Дзевановский не ошибся: на следующий же день им овладели сомнения, горькие, ироничные, мучительные. Восторженность вчерашнего вечера показалась ему смешной, детской, ничем не обоснованной, кроме волнения, с которым он не мог справиться. Вел себя как сопляк с женщиной, с которой разговаривал второй раз в жизни. Она может принять это за комедиантство, жалкую интермедию, придуманную, чтобы влезть к ней в постель.
Следствием этих раздумий была тяжелая депрессия. Он уклонился под каким-то предлогом от встречи с Вандой, от обеда у тетушки, от участия в каком-то идиотском конкурсном обсуждении для начинающих авторов драмы и читал «Историю математики» Шленга, не понимая ни одной фразы. Только с приходом сумерек к нему стало возвращаться равновесие. Темнота всегда действовала на него успокаивающе. Уже зажгли уличные фонари, когда он вышел из дому.
Окна у Щедроней были не освещены. Только в комнате Станислава горели мощные лампы. Это свидетельствовало, что он работал.
Ванды, разумеется, дома не было. Щедронь принял его почти с радостью.
— Садись, садись, поговорим.
Марьяну пришло в голову, что, если бы Щедронь был ревнивым, вернее если бы его ревность была банальной, он мог бы облить его какой-нибудь отравой.
— И что же, пан Дзевановский, — спросил, отодвигая микроскоп, Щедронь, — Ванда бросила вас сегодня?
Марьян уже привык к репертуару Щедроня; его это особенно не шокировало, а сегодня даже было приятно. Общество этого человека с грубыми манерами действовало, как алкоголь, как крепкая невкусная водка с запахом сивушного масла, но способствующая более быстрыми смелым реакциям. К тому же Щедронь специально с ним разговаривал в такой манере, как бы умышленно стараясь быть вульгарным.

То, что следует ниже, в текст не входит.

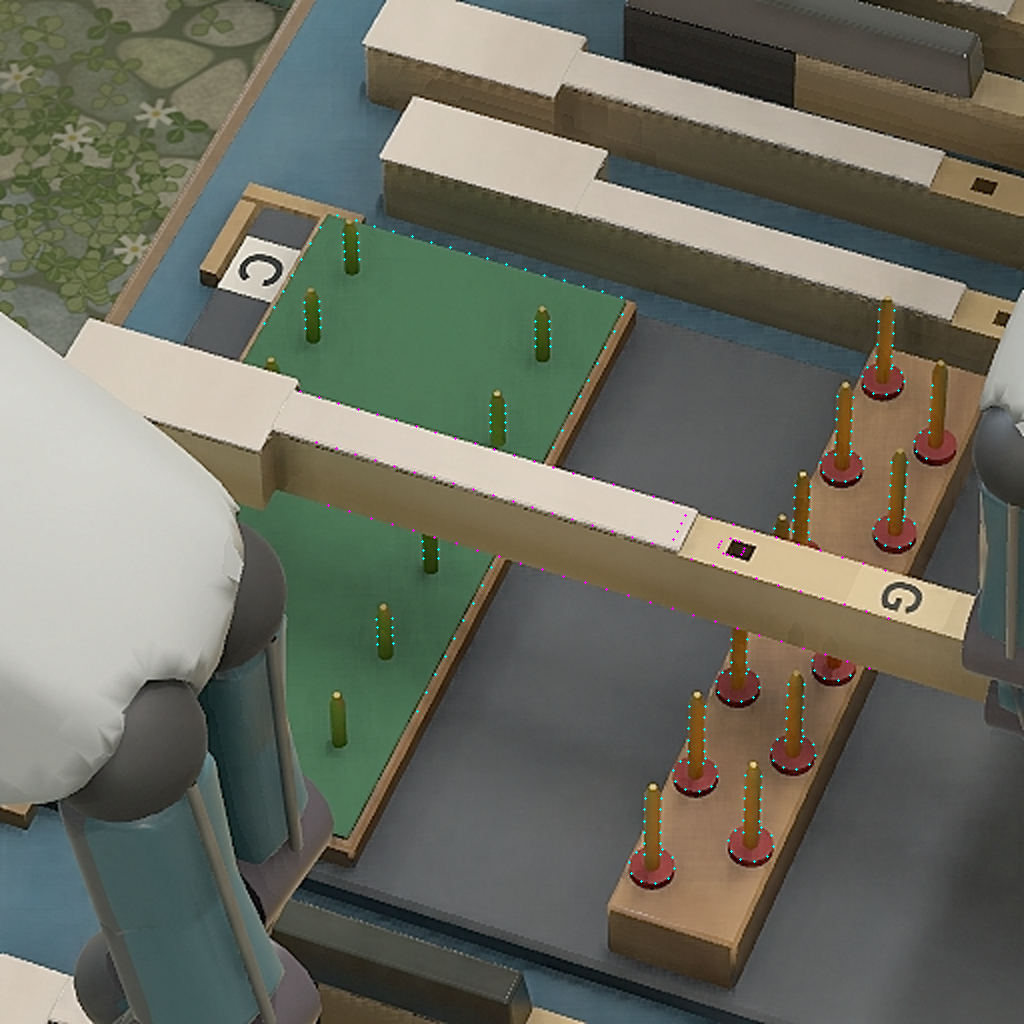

— Я не видел сегодня пани Ванду, потому что не был в «Колхиде».
— Нервы? — повернулся к нему Щедронь.
— Вероятно.
— Ну и растяпа же вы, пан Дзевановский. Поссорились с ней?.. Ох, научил бы я вас, как следует обходиться с женщинами. Научил бы… если бы сам умел.

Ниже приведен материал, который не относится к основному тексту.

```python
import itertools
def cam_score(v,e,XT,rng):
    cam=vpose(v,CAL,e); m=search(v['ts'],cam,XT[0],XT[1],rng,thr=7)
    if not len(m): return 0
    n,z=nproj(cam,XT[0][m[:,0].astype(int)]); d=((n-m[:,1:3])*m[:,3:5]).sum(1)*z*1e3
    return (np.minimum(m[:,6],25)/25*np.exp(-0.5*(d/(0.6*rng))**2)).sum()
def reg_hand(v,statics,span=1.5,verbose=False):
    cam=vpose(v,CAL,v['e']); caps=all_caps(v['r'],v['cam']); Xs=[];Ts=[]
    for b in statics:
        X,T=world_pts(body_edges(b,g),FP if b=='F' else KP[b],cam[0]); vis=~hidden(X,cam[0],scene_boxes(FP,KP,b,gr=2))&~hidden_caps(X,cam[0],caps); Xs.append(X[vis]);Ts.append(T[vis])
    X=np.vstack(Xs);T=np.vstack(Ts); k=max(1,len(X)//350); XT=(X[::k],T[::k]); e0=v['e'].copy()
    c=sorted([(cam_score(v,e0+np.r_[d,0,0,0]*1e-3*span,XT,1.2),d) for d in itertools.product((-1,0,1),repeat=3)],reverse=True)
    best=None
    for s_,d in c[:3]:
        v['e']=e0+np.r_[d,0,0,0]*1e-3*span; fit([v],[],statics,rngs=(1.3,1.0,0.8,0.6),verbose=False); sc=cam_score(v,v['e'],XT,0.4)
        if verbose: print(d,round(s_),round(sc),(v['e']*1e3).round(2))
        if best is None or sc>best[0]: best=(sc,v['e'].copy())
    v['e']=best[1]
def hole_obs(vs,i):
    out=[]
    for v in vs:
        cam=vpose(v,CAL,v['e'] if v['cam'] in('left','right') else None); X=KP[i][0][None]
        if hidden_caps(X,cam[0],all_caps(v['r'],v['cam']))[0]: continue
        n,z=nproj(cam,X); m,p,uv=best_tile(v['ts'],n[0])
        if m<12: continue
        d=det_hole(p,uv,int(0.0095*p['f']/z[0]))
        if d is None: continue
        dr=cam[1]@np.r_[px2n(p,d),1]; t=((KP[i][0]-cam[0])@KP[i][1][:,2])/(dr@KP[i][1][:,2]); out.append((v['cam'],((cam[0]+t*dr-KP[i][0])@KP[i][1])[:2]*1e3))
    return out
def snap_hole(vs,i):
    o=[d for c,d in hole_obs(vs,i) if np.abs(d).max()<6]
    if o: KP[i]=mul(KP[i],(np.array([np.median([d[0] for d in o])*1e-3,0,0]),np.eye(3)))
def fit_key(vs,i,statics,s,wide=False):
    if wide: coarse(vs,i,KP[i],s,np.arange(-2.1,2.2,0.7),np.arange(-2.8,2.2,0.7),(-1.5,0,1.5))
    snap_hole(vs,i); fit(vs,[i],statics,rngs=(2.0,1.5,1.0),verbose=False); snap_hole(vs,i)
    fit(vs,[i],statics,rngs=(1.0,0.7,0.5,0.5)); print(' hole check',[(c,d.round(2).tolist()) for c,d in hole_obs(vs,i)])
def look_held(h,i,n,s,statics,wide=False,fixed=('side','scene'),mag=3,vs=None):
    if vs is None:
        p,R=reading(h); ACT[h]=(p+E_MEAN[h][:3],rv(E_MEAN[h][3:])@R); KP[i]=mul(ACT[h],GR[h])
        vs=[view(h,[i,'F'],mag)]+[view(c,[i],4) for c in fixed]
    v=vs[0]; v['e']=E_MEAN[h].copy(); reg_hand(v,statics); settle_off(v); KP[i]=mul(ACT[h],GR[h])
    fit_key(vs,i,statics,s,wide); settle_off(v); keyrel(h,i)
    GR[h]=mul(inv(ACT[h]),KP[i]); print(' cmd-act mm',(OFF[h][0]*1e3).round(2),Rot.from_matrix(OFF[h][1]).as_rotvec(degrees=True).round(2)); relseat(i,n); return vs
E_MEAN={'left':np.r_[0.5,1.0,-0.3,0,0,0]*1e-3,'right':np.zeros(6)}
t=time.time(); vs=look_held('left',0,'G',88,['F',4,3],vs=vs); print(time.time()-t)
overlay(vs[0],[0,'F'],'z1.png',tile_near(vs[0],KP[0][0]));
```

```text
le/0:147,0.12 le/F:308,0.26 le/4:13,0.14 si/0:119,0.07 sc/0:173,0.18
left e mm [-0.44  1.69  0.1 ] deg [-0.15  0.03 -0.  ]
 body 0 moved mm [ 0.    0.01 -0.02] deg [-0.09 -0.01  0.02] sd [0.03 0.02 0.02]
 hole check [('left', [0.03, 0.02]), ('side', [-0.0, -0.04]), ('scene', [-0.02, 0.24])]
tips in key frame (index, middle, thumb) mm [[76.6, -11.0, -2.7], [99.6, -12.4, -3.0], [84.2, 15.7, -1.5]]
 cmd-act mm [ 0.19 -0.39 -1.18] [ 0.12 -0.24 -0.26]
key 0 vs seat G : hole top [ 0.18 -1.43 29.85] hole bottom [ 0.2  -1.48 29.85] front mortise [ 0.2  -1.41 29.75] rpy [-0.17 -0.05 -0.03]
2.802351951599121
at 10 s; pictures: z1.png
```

Он рассмеялся своим сухим, неискренним смехом и воскликнул:
— Их нужно знать!
Дзевановский знал, что Щедронь снова начнет говорить о жене, и не ошибся.
— Например, Ванда, — нахмурил брови Щедронь, — Ванда с ее фальшью — ничто. Конгломерат случайностей. Трещотка. В ней не найдется ни одной вертикальной линии, потому что она — желатин, такая, как в пробирке, где выращиваются бактерии.
— Пан Станислав, — откликнулся Марьян, — вы лучше и дольше знаете Ванду.
— Конечно, — с презрительной улыбкой ответил Щедронь.
— И… извините меня… и вы любите ее?
— Это может показаться странным, но это соответствует истине на все сто процентов.
— Так почему же вы прощаете, почему? Я как раз пришел поучиться у вас чему-нибудь. Так скажите мне вы, нормальный, здоровый человек, объясните, пожалуйста, что такое любовь?
Щедронь снял очки и широко открыл глаза:
— Вы что, пан Дзевановский, рехнулись, черт возьми? Я должен дать вам новое определение любви? Зачем вам это?.. И кто вам сказал, ваша светлость, что я здоров?
— У меня сложилось такое впечатление. Я, разумеется, говорю о психике.
— Чепуха! Человек, вырвавшийся из своей естественной среды, не может быть здоровым. Может быть, вы хотели найти во мне так называемый «крестьянский ум»?.. Ха-ха-ха!.. Вы ошиблись адресом. Он выветрился, а новый я не приобрел. Можно быть хамом, сыном хама, внуком хама, можно сохранить страусовый желудок и стальную волю, но нельзя нормальную психику вынести из хаты и сторожки на паркеты и ковры, в «неабсорбирующее пространство». Нужно расстаться со здоровой нормальной психикой.